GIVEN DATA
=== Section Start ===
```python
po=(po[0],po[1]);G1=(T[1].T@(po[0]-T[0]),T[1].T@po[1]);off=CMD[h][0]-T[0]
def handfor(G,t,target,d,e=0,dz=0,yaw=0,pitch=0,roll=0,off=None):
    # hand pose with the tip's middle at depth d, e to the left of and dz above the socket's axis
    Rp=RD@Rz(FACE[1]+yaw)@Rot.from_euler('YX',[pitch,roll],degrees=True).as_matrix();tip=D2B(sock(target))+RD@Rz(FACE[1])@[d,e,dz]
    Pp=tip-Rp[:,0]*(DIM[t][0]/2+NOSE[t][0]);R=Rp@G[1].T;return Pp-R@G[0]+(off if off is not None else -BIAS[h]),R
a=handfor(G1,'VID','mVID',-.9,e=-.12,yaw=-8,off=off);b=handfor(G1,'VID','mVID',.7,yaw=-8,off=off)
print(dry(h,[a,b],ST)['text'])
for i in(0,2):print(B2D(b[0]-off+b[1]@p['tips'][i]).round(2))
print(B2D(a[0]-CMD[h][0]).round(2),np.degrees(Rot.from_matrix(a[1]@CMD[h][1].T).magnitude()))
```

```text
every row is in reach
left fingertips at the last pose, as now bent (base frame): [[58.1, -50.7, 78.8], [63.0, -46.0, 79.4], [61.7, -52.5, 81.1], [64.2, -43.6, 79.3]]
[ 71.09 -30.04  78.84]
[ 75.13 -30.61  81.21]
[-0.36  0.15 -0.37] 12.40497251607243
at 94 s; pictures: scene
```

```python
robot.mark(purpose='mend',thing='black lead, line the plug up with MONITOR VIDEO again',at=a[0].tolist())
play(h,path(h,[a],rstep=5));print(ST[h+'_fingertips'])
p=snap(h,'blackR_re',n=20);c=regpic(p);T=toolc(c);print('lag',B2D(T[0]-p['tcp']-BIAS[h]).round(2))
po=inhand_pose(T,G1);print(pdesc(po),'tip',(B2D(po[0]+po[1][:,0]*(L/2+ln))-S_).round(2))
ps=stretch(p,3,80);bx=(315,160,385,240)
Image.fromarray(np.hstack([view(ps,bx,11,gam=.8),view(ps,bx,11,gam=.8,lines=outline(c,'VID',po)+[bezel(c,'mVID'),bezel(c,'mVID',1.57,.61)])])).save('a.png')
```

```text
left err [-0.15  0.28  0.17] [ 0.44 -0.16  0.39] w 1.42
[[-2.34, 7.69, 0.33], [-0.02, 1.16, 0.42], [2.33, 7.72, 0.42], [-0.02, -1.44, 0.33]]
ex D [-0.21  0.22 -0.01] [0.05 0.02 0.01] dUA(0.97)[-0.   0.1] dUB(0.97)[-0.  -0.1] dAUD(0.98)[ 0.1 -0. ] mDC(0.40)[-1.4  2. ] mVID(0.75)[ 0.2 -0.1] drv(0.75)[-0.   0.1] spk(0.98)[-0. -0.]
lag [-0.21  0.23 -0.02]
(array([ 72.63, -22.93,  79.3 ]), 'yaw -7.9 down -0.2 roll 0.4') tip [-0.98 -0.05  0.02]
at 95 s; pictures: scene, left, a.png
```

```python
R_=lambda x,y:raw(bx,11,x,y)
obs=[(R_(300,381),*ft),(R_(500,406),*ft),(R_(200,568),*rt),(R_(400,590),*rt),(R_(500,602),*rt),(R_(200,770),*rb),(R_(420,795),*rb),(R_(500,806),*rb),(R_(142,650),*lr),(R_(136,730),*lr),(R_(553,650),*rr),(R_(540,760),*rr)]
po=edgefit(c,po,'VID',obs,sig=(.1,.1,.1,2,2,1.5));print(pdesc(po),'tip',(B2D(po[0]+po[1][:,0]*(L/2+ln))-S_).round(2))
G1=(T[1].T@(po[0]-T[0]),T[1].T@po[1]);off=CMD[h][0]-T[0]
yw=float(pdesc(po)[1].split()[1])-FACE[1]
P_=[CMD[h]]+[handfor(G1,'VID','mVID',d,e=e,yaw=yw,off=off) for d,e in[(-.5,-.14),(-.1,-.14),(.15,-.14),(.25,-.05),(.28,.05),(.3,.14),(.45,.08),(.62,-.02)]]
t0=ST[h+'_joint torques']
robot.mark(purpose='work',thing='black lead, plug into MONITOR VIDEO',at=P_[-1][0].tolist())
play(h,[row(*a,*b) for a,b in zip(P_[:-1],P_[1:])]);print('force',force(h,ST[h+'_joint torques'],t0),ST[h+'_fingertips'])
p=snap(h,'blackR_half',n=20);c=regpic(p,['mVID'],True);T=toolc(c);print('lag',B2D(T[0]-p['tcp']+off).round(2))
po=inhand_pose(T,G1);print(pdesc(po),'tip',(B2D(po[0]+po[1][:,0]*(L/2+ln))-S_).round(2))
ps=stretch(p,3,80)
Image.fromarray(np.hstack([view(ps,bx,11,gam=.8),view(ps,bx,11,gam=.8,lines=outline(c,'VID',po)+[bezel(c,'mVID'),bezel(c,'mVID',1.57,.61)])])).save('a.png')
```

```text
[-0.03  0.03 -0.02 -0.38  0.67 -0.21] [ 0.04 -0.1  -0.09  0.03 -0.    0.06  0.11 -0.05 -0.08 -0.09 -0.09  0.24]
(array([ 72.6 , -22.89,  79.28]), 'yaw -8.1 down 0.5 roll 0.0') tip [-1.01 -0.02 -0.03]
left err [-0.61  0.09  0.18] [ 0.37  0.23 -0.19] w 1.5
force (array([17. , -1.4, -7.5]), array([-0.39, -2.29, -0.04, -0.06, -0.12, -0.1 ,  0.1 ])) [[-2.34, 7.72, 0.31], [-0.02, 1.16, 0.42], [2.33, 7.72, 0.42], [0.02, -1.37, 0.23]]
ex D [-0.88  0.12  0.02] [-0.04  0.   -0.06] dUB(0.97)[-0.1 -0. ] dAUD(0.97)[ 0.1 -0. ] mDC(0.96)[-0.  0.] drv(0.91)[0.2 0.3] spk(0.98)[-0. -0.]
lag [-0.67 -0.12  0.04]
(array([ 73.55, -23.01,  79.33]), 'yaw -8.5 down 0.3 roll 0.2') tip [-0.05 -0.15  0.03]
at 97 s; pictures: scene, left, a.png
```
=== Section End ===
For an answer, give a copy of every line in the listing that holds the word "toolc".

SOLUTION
p=snap(h,'blackR_re',n=20);c=regpic(p);T=toolc(c);print('lag',B2D(T[0]-p['tcp']-BIAS[h]).round(2))
p=snap(h,'blackR_half',n=20);c=regpic(p,['mVID'],True);T=toolc(c);print('lag',B2D(T[0]-p['tcp']+off).round(2))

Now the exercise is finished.